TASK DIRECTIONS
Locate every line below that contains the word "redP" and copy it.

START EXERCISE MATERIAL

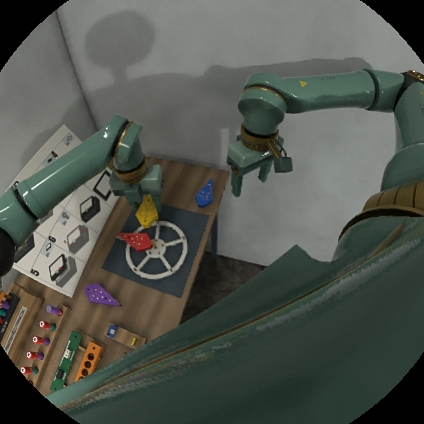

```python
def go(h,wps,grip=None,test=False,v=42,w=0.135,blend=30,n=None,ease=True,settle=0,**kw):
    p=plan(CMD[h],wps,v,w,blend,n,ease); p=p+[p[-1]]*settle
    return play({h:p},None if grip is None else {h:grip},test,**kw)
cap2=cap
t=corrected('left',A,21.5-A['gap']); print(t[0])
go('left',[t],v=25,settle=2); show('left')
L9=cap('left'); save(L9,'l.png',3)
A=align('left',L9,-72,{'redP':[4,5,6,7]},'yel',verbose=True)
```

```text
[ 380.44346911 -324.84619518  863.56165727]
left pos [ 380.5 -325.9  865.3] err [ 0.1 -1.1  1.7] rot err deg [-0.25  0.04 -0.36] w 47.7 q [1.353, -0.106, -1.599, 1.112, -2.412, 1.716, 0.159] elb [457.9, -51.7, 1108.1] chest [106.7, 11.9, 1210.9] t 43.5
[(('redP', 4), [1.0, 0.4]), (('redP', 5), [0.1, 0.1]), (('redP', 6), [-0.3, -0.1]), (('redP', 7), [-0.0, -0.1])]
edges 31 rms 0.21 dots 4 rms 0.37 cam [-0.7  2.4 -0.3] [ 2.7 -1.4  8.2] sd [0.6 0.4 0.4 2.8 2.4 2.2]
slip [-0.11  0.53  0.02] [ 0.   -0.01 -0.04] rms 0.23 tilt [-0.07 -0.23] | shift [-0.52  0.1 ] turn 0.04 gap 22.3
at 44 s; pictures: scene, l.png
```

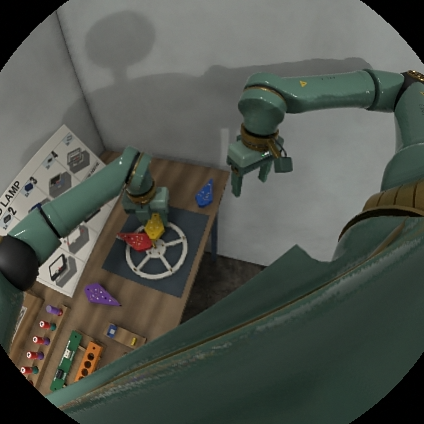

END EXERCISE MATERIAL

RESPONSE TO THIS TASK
A=align('left',L9,-72,{'redP':[4,5,6,7]},'yel',verbose=True)
[(('redP', 4), [1.0, 0.4]), (('redP', 5), [0.1, 0.1]), (('redP', 6), [-0.3, -0.1]), (('redP', 7), [-0.0, -0.1])]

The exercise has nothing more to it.